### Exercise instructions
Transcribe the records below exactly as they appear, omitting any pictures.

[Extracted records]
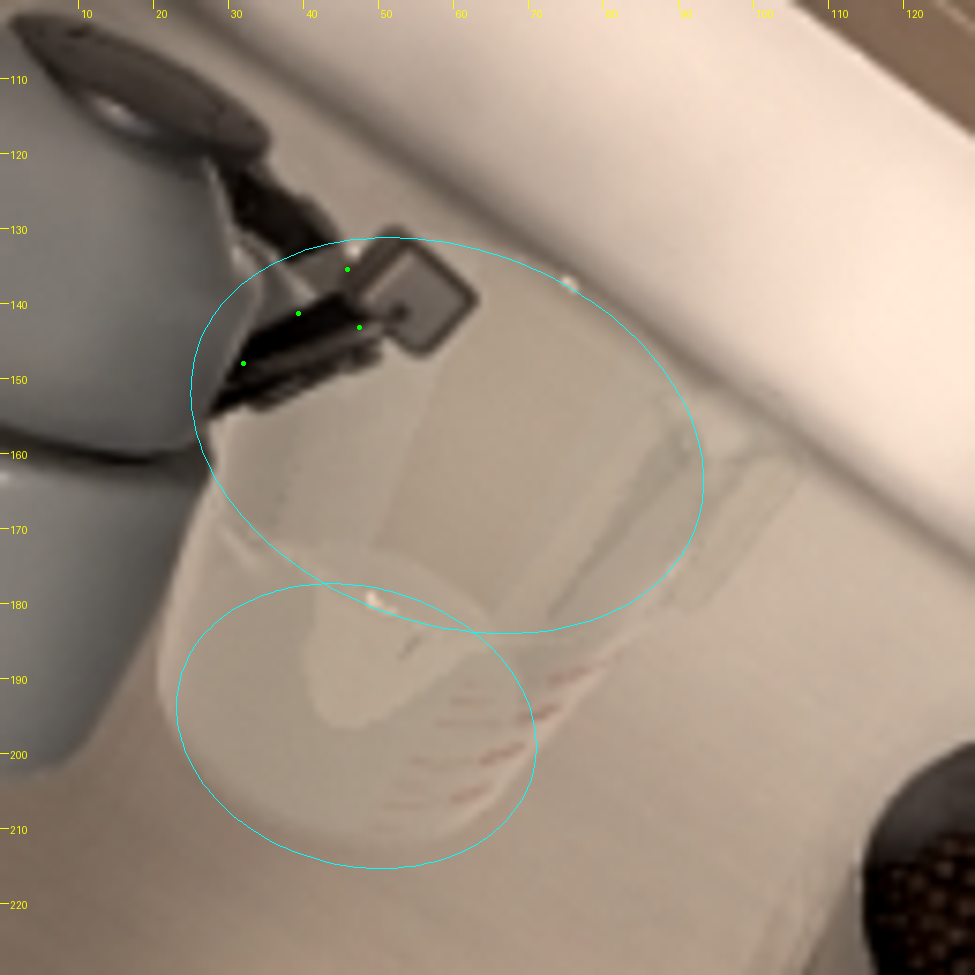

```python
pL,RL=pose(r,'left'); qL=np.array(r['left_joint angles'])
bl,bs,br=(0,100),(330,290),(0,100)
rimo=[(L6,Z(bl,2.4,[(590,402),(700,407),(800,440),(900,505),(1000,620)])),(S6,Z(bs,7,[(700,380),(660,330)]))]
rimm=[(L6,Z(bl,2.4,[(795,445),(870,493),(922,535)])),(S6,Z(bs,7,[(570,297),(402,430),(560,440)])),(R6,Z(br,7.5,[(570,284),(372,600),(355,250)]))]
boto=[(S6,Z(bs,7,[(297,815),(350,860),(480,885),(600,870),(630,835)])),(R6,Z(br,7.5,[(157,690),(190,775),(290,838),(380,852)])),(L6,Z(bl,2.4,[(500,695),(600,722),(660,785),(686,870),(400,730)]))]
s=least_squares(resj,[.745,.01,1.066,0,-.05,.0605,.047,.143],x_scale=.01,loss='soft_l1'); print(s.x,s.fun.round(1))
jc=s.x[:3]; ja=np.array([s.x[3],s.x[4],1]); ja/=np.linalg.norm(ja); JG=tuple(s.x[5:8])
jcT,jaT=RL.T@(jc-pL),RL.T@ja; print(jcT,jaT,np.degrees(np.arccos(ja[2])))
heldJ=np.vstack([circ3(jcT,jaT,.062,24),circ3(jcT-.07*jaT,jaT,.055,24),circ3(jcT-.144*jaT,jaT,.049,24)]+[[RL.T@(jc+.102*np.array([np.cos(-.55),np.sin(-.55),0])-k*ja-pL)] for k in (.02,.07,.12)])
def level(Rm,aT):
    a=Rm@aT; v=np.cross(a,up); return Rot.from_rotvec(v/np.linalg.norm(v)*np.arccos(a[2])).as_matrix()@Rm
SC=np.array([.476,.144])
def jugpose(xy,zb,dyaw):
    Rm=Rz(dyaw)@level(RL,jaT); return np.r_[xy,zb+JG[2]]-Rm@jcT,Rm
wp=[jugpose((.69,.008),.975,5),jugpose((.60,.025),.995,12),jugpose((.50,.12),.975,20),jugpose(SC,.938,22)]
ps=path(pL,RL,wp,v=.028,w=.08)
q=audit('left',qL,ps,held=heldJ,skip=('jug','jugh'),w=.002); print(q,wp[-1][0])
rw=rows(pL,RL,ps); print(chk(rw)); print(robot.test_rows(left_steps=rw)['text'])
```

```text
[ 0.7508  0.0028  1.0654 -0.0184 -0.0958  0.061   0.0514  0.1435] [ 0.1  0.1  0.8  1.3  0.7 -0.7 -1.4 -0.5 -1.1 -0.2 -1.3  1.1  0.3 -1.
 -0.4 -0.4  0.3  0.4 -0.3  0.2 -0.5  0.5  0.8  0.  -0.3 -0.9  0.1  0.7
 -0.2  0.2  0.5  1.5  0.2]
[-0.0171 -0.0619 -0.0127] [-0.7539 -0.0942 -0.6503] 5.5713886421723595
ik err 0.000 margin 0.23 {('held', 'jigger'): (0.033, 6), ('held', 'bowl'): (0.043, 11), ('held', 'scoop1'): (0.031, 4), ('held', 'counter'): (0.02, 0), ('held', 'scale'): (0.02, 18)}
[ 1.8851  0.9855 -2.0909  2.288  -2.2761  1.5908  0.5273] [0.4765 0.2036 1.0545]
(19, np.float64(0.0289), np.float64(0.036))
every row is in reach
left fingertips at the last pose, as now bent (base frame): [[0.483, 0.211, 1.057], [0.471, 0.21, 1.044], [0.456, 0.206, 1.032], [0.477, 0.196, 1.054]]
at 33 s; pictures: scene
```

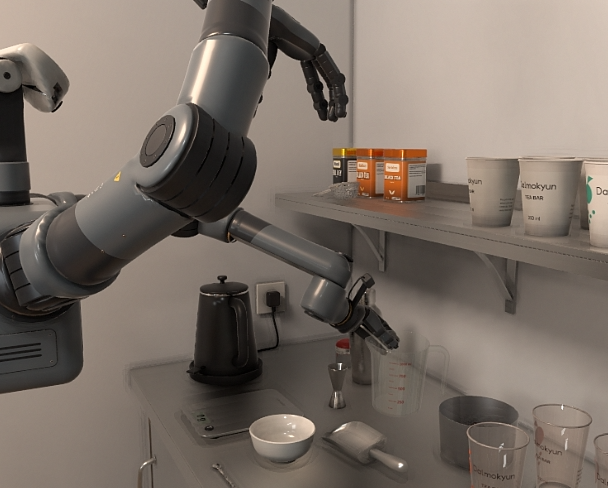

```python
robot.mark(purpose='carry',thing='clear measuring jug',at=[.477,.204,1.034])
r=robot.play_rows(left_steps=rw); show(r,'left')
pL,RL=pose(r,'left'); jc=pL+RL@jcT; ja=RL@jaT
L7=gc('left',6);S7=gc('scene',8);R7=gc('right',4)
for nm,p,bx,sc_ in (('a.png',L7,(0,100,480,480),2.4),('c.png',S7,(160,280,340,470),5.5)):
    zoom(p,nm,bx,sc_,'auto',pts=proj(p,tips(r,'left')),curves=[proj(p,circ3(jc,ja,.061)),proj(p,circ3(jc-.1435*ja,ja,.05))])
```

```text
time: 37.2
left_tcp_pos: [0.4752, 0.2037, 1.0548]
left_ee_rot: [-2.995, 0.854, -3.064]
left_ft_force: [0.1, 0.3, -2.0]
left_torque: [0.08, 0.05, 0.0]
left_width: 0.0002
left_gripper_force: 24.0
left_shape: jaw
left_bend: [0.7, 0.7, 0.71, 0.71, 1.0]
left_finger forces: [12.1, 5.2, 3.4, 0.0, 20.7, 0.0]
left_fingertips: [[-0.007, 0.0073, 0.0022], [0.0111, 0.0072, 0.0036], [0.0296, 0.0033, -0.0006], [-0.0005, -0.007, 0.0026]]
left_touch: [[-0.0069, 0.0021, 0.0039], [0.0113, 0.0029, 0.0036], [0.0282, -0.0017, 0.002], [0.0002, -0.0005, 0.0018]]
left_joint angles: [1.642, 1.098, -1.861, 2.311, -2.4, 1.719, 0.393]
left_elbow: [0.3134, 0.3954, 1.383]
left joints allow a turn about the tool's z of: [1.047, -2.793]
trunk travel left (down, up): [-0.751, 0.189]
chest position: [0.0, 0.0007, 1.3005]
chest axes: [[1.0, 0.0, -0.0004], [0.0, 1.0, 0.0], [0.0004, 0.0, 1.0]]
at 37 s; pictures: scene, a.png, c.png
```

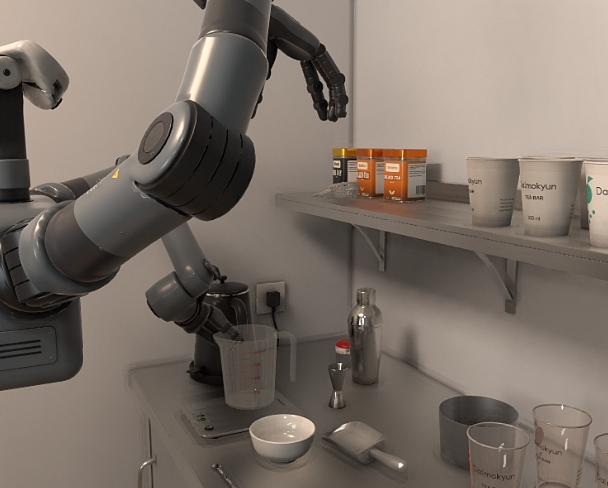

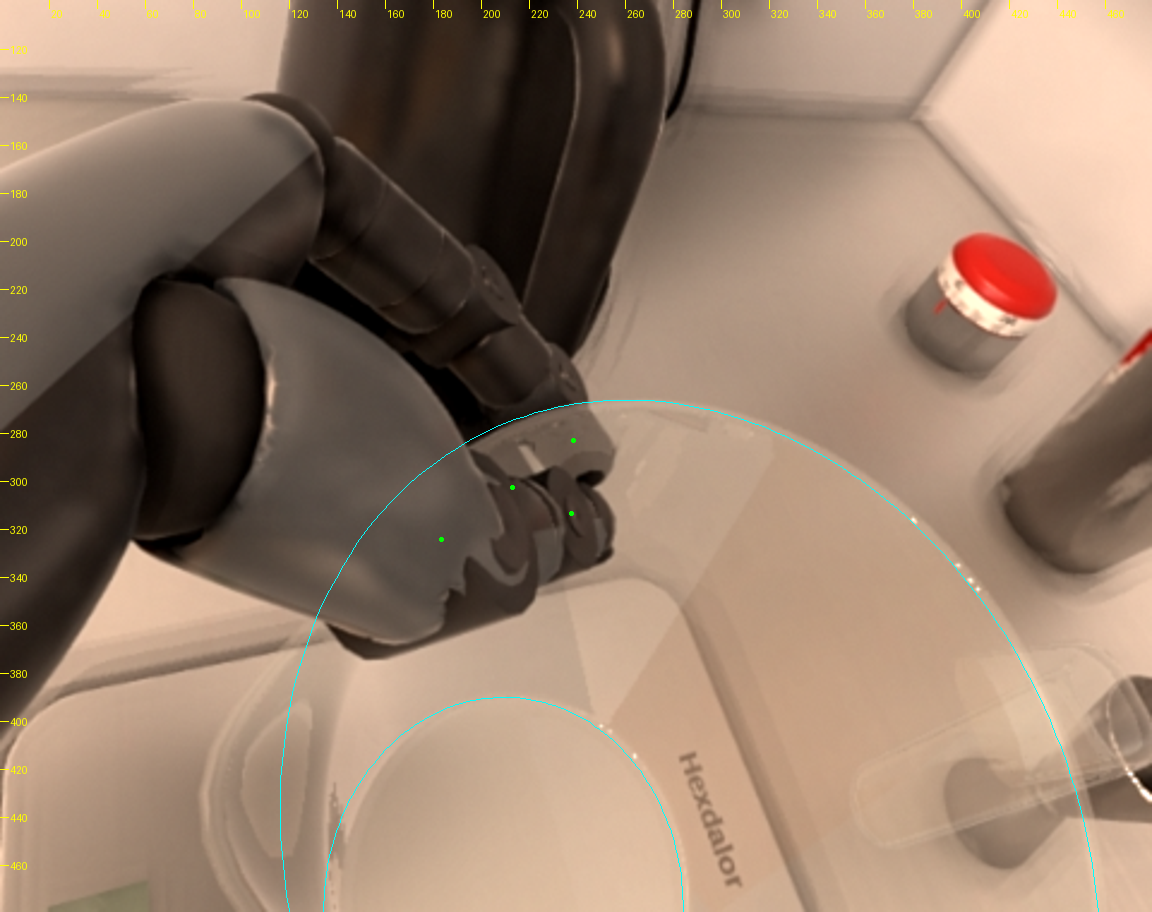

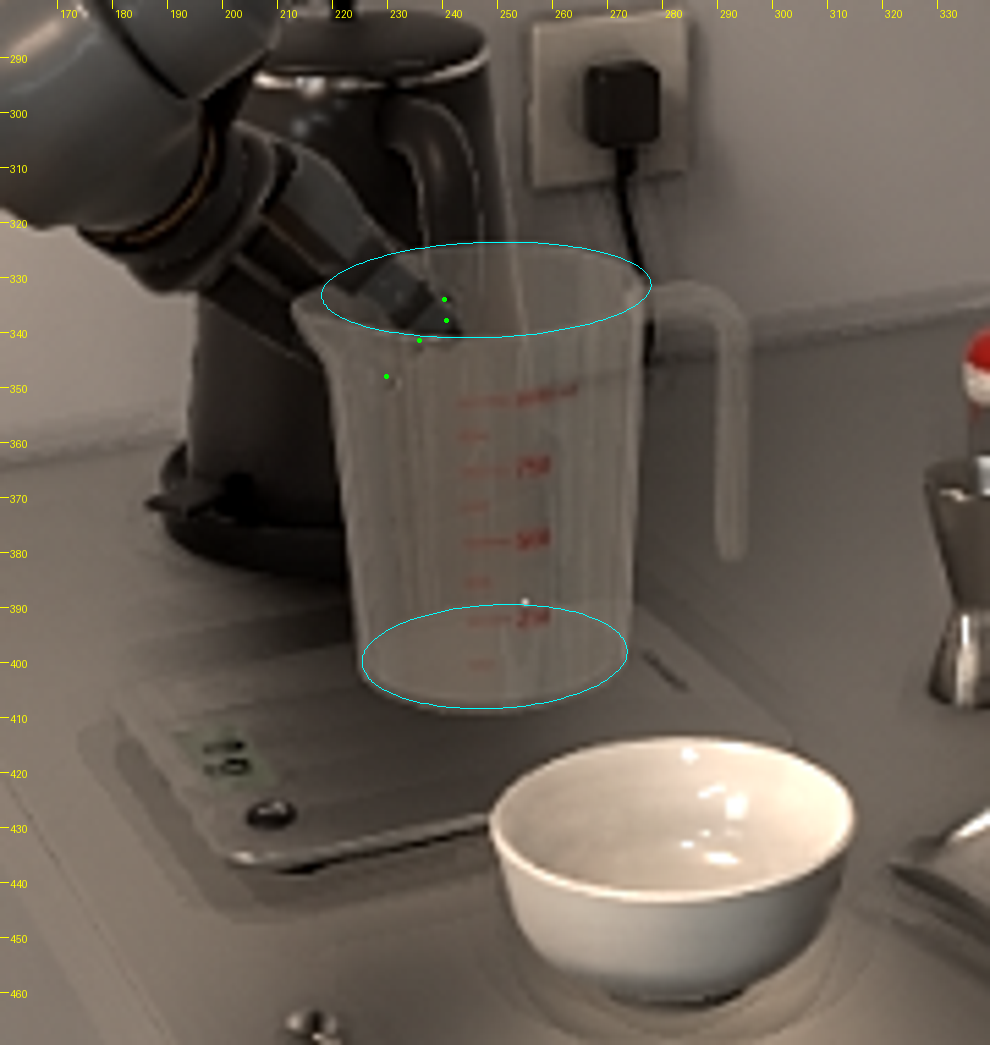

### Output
```python
pL,RL=pose(r,'left'); qL=np.array(r['left_joint angles'])
bl,bs,br=(0,100),(330,290),(0,100)
rimo=[(L6,Z(bl,2.4,[(590,402),(700,407),(800,440),(900,505),(1000,620)])),(S6,Z(bs,7,[(700,380),(660,330)]))]
rimm=[(L6,Z(bl,2.4,[(795,445),(870,493),(922,535)])),(S6,Z(bs,7,[(570,297),(402,430),(560,440)])),(R6,Z(br,7.5,[(570,284),(372,600),(355,250)]))]
boto=[(S6,Z(bs,7,[(297,815),(350,860),(480,885),(600,870),(630,835)])),(R6,Z(br,7.5,[(157,690),(190,775),(290,838),(380,852)])),(L6,Z(bl,2.4,[(500,695),(600,722),(660,785),(686,870),(400,730)]))]
s=least_squares(resj,[.745,.01,1.066,0,-.05,.0605,.047,.143],x_scale=.01,loss='soft_l1'); print(s.x,s.fun.round(1))
jc=s.x[:3]; ja=np.array([s.x[3],s.x[4],1]); ja/=np.linalg.norm(ja); JG=tuple(s.x[5:8])
jcT,jaT=RL.T@(jc-pL),RL.T@ja; print(jcT,jaT,np.degrees(np.arccos(ja[2])))
heldJ=np.vstack([circ3(jcT,jaT,.062,24),circ3(jcT-.07*jaT,jaT,.055,24),circ3(jcT-.144*jaT,jaT,.049,24)]+[[RL.T@(jc+.102*np.array([np.cos(-.55),np.sin(-.55),0])-k*ja-pL)] for k in (.02,.07,.12)])
def level(Rm,aT):
    a=Rm@aT; v=np.cross(a,up); return Rot.from_rotvec(v/np.linalg.norm(v)*np.arccos(a[2])).as_matrix()@Rm
SC=np.array([.476,.144])
def jugpose(xy,zb,dyaw):
    Rm=Rz(dyaw)@level(RL,jaT); return np.r_[xy,zb+JG[2]]-Rm@jcT,Rm
wp=[jugpose((.69,.008),.975,5),jugpose((.60,.025),.995,12),jugpose((.50,.12),.975,20),jugpose(SC,.938,22)]
ps=path(pL,RL,wp,v=.028,w=.08)
q=audit('left',qL,ps,held=heldJ,skip=('jug','jugh'),w=.002); print(q,wp[-1][0])
rw=rows(pL,RL,ps); print(chk(rw)); print(robot.test_rows(left_steps=rw)['text'])
```

```text
[ 0.7508  0.0028  1.0654 -0.0184 -0.0958  0.061   0.0514  0.1435] [ 0.1  0.1  0.8  1.3  0.7 -0.7 -1.4 -0.5 -1.1 -0.2 -1.3  1.1  0.3 -1.
 -0.4 -0.4  0.3  0.4 -0.3  0.2 -0.5  0.5  0.8  0.  -0.3 -0.9  0.1  0.7
 -0.2  0.2  0.5  1.5  0.2]
[-0.0171 -0.0619 -0.0127] [-0.7539 -0.0942 -0.6503] 5.5713886421723595
ik err 0.000 margin 0.23 {('held', 'jigger'): (0.033, 6), ('held', 'bowl'): (0.043, 11), ('held', 'scoop1'): (0.031, 4), ('held', 'counter'): (0.02, 0), ('held', 'scale'): (0.02, 18)}
[ 1.8851  0.9855 -2.0909  2.288  -2.2761  1.5908  0.5273] [0.4765 0.2036 1.0545]
(19, np.float64(0.0289), np.float64(0.036))
every row is in reach
left fingertips at the last pose, as now bent (base frame): [[0.483, 0.211, 1.057], [0.471, 0.21, 1.044], [0.456, 0.206, 1.032], [0.477, 0.196, 1.054]]
at 33 s; pictures: scene
```


```python
robot.mark(purpose='carry',thing='clear measuring jug',at=[.477,.204,1.034])
r=robot.play_rows(left_steps=rw); show(r,'left')
pL,RL=pose(r,'left'); jc=pL+RL@jcT; ja=RL@jaT
L7=gc('left',6);S7=gc('scene',8);R7=gc('right',4)
for nm,p,bx,sc_ in (('a.png',L7,(0,100,480,480),2.4),('c.png',S7,(160,280,340,470),5.5)):
    zoom(p,nm,bx,sc_,'auto',pts=proj(p,tips(r,'left')),curves=[proj(p,circ3(jc,ja,.061)),proj(p,circ3(jc-.1435*ja,ja,.05))])
```

```text
time: 37.2
left_tcp_pos: [0.4752, 0.2037, 1.0548]
left_ee_rot: [-2.995, 0.854, -3.064]
left_ft_force: [0.1, 0.3, -2.0]
left_torque: [0.08, 0.05, 0.0]
left_width: 0.0002
left_gripper_force: 24.0
left_shape: jaw
left_bend: [0.7, 0.7, 0.71, 0.71, 1.0]
left_finger forces: [12.1, 5.2, 3.4, 0.0, 20.7, 0.0]
left_fingertips: [[-0.007, 0.0073, 0.0022], [0.0111, 0.0072, 0.0036], [0.0296, 0.0033, -0.0006], [-0.0005, -0.007, 0.0026]]
left_touch: [[-0.0069, 0.0021, 0.0039], [0.0113, 0.0029, 0.0036], [0.0282, -0.0017, 0.002], [0.0002, -0.0005, 0.0018]]
left_joint angles: [1.642, 1.098, -1.861, 2.311, -2.4, 1.719, 0.393]
left_elbow: [0.3134, 0.3954, 1.383]
left joints allow a turn about the tool's z of: [1.047, -2.793]
trunk travel left (down, up): [-0.751, 0.189]
chest position: [0.0, 0.0007, 1.3005]
chest axes: [[1.0, 0.0, -0.0004], [0.0, 1.0, 0.0], [0.0004, 0.0, 1.0]]
at 37 s; pictures: scene, a.png, c.png
```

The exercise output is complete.